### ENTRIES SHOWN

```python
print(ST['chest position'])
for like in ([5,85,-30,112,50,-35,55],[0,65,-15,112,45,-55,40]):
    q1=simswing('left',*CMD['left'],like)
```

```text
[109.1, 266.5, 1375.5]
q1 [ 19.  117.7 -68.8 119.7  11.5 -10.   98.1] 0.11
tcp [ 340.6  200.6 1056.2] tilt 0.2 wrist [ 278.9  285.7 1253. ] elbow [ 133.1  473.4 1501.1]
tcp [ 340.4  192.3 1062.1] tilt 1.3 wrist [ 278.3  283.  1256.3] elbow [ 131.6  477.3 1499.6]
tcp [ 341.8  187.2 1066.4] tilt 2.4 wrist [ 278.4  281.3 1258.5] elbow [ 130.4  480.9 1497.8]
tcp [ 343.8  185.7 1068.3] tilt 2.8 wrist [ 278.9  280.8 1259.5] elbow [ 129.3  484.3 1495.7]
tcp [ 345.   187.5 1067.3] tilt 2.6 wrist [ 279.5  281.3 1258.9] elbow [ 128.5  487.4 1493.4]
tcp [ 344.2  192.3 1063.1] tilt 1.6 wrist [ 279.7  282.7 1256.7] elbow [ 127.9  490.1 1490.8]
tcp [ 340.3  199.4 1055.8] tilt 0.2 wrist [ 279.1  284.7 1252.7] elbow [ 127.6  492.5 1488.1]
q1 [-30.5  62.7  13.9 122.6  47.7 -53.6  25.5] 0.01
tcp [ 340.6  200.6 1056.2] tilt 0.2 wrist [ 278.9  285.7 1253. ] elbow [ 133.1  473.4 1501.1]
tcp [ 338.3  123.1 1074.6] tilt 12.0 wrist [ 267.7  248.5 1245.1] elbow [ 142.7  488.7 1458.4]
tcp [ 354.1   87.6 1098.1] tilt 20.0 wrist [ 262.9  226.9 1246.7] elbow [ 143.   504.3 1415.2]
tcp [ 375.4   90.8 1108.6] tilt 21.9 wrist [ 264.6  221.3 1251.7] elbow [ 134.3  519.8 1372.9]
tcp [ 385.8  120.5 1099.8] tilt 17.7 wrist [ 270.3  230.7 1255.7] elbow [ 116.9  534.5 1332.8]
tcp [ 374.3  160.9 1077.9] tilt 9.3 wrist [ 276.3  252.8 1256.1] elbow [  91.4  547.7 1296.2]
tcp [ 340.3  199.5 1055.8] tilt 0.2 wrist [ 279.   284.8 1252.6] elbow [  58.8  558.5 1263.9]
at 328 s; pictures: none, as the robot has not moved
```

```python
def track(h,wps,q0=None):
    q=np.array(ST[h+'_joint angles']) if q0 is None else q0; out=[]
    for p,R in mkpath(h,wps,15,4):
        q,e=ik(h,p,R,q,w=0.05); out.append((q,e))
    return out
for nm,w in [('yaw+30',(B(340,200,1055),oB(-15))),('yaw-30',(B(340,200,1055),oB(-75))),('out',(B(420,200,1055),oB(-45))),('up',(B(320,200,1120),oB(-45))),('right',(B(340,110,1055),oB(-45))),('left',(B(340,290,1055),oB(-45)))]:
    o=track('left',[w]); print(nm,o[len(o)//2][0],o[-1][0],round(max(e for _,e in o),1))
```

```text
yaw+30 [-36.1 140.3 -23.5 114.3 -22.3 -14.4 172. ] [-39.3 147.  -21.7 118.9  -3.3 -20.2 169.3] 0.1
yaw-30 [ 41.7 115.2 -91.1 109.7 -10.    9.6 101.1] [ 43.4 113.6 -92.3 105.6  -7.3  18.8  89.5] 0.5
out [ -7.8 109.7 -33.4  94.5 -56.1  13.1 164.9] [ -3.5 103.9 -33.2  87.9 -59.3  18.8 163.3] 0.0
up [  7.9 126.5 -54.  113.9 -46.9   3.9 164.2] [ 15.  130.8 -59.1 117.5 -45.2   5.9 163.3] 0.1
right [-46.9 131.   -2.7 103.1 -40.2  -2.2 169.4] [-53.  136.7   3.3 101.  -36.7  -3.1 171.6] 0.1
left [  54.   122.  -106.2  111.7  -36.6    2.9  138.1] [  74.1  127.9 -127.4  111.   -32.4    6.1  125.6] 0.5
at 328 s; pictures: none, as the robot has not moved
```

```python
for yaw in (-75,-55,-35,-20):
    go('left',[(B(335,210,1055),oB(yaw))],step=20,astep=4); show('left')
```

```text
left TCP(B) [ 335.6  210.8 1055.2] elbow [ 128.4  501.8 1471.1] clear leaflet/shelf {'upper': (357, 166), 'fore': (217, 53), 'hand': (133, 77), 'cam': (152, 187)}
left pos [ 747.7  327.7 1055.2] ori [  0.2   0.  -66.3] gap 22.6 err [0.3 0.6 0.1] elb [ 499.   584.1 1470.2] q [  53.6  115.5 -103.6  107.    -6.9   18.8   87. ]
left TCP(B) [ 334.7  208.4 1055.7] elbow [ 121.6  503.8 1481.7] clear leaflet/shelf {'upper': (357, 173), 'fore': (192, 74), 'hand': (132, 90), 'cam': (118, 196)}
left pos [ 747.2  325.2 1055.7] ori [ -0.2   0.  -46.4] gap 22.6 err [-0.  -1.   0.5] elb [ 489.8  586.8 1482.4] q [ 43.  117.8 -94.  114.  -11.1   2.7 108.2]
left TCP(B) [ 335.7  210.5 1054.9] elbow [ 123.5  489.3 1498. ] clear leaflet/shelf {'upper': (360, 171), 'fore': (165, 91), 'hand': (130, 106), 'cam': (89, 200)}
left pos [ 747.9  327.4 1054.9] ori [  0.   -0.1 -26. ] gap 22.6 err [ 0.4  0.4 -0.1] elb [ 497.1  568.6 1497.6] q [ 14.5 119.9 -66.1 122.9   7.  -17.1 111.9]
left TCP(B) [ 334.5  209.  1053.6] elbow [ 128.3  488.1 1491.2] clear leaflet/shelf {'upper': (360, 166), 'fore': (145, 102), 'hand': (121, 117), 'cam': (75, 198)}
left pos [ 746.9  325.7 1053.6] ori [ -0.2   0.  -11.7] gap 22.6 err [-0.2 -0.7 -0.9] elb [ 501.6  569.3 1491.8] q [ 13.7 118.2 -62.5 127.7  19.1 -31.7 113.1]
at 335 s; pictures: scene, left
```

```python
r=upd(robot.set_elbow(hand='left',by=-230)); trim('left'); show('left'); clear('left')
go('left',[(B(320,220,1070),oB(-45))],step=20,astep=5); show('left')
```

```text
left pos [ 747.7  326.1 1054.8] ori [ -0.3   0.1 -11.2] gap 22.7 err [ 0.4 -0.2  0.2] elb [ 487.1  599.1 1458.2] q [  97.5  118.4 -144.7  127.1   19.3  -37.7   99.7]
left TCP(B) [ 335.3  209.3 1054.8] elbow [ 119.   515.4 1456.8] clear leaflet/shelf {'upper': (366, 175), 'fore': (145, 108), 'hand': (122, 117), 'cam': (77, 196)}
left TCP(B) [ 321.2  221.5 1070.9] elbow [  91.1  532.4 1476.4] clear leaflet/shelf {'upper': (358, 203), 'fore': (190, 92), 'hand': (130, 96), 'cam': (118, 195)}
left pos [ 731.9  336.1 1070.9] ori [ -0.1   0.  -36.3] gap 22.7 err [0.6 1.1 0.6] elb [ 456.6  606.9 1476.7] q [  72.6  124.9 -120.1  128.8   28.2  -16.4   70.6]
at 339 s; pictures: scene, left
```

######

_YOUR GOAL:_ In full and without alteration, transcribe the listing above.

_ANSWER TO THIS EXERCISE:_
```python
print(ST['chest position'])
for like in ([5,85,-30,112,50,-35,55],[0,65,-15,112,45,-55,40]):
    q1=simswing('left',*CMD['left'],like)
```

```text
[109.1, 266.5, 1375.5]
q1 [ 19.  117.7 -68.8 119.7  11.5 -10.   98.1] 0.11
tcp [ 340.6  200.6 1056.2] tilt 0.2 wrist [ 278.9  285.7 1253. ] elbow [ 133.1  473.4 1501.1]
tcp [ 340.4  192.3 1062.1] tilt 1.3 wrist [ 278.3  283.  1256.3] elbow [ 131.6  477.3 1499.6]
tcp [ 341.8  187.2 1066.4] tilt 2.4 wrist [ 278.4  281.3 1258.5] elbow [ 130.4  480.9 1497.8]
tcp [ 343.8  185.7 1068.3] tilt 2.8 wrist [ 278.9  280.8 1259.5] elbow [ 129.3  484.3 1495.7]
tcp [ 345.   187.5 1067.3] tilt 2.6 wrist [ 279.5  281.3 1258.9] elbow [ 128.5  487.4 1493.4]
tcp [ 344.2  192.3 1063.1] tilt 1.6 wrist [ 279.7  282.7 1256.7] elbow [ 127.9  490.1 1490.8]
tcp [ 340.3  199.4 1055.8] tilt 0.2 wrist [ 279.1  284.7 1252.7] elbow [ 127.6  492.5 1488.1]
q1 [-30.5  62.7  13.9 122.6  47.7 -53.6  25.5] 0.01
tcp [ 340.6  200.6 1056.2] tilt 0.2 wrist [ 278.9  285.7 1253. ] elbow [ 133.1  473.4 1501.1]
tcp [ 338.3  123.1 1074.6] tilt 12.0 wrist [ 267.7  248.5 1245.1] elbow [ 142.7  488.7 1458.4]
tcp [ 354.1   87.6 1098.1] tilt 20.0 wrist [ 262.9  226.9 1246.7] elbow [ 143.   504.3 1415.2]
tcp [ 375.4   90.8 1108.6] tilt 21.9 wrist [ 264.6  221.3 1251.7] elbow [ 134.3  519.8 1372.9]
tcp [ 385.8  120.5 1099.8] tilt 17.7 wrist [ 270.3  230.7 1255.7] elbow [ 116.9  534.5 1332.8]
tcp [ 374.3  160.9 1077.9] tilt 9.3 wrist [ 276.3  252.8 1256.1] elbow [  91.4  547.7 1296.2]
tcp [ 340.3  199.5 1055.8] tilt 0.2 wrist [ 279.   284.8 1252.6] elbow [  58.8  558.5 1263.9]
at 328 s; pictures: none, as the robot has not moved
```

```python
def track(h,wps,q0=None):
    q=np.array(ST[h+'_joint angles']) if q0 is None else q0; out=[]
    for p,R in mkpath(h,wps,15,4):
        q,e=ik(h,p,R,q,w=0.05); out.append((q,e))
    return out
for nm,w in [('yaw+30',(B(340,200,1055),oB(-15))),('yaw-30',(B(340,200,1055),oB(-75))),('out',(B(420,200,1055),oB(-45))),('up',(B(320,200,1120),oB(-45))),('right',(B(340,110,1055),oB(-45))),('left',(B(340,290,1055),oB(-45)))]:
    o=track('left',[w]); print(nm,o[len(o)//2][0],o[-1][0],round(max(e for _,e in o),1))
```

```text
yaw+30 [-36.1 140.3 -23.5 114.3 -22.3 -14.4 172. ] [-39.3 147.  -21.7 118.9  -3.3 -20.2 169.3] 0.1
yaw-30 [ 41.7 115.2 -91.1 109.7 -10.    9.6 101.1] [ 43.4 113.6 -92.3 105.6  -7.3  18.8  89.5] 0.5
out [ -7.8 109.7 -33.4  94.5 -56.1  13.1 164.9] [ -3.5 103.9 -33.2  87.9 -59.3  18.8 163.3] 0.0
up [  7.9 126.5 -54.  113.9 -46.9   3.9 164.2] [ 15.  130.8 -59.1 117.5 -45.2   5.9 163.3] 0.1
right [-46.9 131.   -2.7 103.1 -40.2  -2.2 169.4] [-53.  136.7   3.3 101.  -36.7  -3.1 171.6] 0.1
left [  54.   122.  -106.2  111.7  -36.6    2.9  138.1] [  74.1  127.9 -127.4  111.   -32.4    6.1  125.6] 0.5
at 328 s; pictures: none, as the robot has not moved
```

```python
for yaw in (-75,-55,-35,-20):
    go('left',[(B(335,210,1055),oB(yaw))],step=20,astep=4); show('left')
```

```text
left TCP(B) [ 335.6  210.8 1055.2] elbow [ 128.4  501.8 1471.1] clear leaflet/shelf {'upper': (357, 166), 'fore': (217, 53), 'hand': (133, 77), 'cam': (152, 187)}
left pos [ 747.7  327.7 1055.2] ori [  0.2   0.  -66.3] gap 22.6 err [0.3 0.6 0.1] elb [ 499.   584.1 1470.2] q [  53.6  115.5 -103.6  107.    -6.9   18.8   87. ]
left TCP(B) [ 334.7  208.4 1055.7] elbow [ 121.6  503.8 1481.7] clear leaflet/shelf {'upper': (357, 173), 'fore': (192, 74), 'hand': (132, 90), 'cam': (118, 196)}
left pos [ 747.2  325.2 1055.7] ori [ -0.2   0.  -46.4] gap 22.6 err [-0.  -1.   0.5] elb [ 489.8  586.8 1482.4] q [ 43.  117.8 -94.  114.  -11.1   2.7 108.2]
left TCP(B) [ 335.7  210.5 1054.9] elbow [ 123.5  489.3 1498. ] clear leaflet/shelf {'upper': (360, 171), 'fore': (165, 91), 'hand': (130, 106), 'cam': (89, 200)}
left pos [ 747.9  327.4 1054.9] ori [  0.   -0.1 -26. ] gap 22.6 err [ 0.4  0.4 -0.1] elb [ 497.1  568.6 1497.6] q [ 14.5 119.9 -66.1 122.9   7.  -17.1 111.9]
left TCP(B) [ 334.5  209.  1053.6] elbow [ 128.3  488.1 1491.2] clear leaflet/shelf {'upper': (360, 166), 'fore': (145, 102), 'hand': (121, 117), 'cam': (75, 198)}
left pos [ 746.9  325.7 1053.6] ori [ -0.2   0.  -11.7] gap 22.6 err [-0.2 -0.7 -0.9] elb [ 501.6  569.3 1491.8] q [ 13.7 118.2 -62.5 127.7  19.1 -31.7 113.1]
at 335 s; pictures: scene, left
```

```python
r=upd(robot.set_elbow(hand='left',by=-230)); trim('left'); show('left'); clear('left')
go('left',[(B(320,220,1070),oB(-45))],step=20,astep=5); show('left')
```

```text
left pos [ 747.7  326.1 1054.8] ori [ -0.3   0.1 -11.2] gap 22.7 err [ 0.4 -0.2  0.2] elb [ 487.1  599.1 1458.2] q [  97.5  118.4 -144.7  127.1   19.3  -37.7   99.7]
left TCP(B) [ 335.3  209.3 1054.8] elbow [ 119.   515.4 1456.8] clear leaflet/shelf {'upper': (366, 175), 'fore': (145, 108), 'hand': (122, 117), 'cam': (77, 196)}
left TCP(B) [ 321.2  221.5 1070.9] elbow [  91.1  532.4 1476.4] clear leaflet/shelf {'upper': (358, 203), 'fore': (190, 92), 'hand': (130, 96), 'cam': (118, 195)}
left pos [ 731.9  336.1 1070.9] ori [ -0.1   0.  -36.3] gap 22.7 err [0.6 1.1 0.6] elb [ 456.6  606.9 1476.7] q [  72.6  124.9 -120.1  128.8   28.2  -16.4   70.6]
at 339 s; pictures: scene, left
```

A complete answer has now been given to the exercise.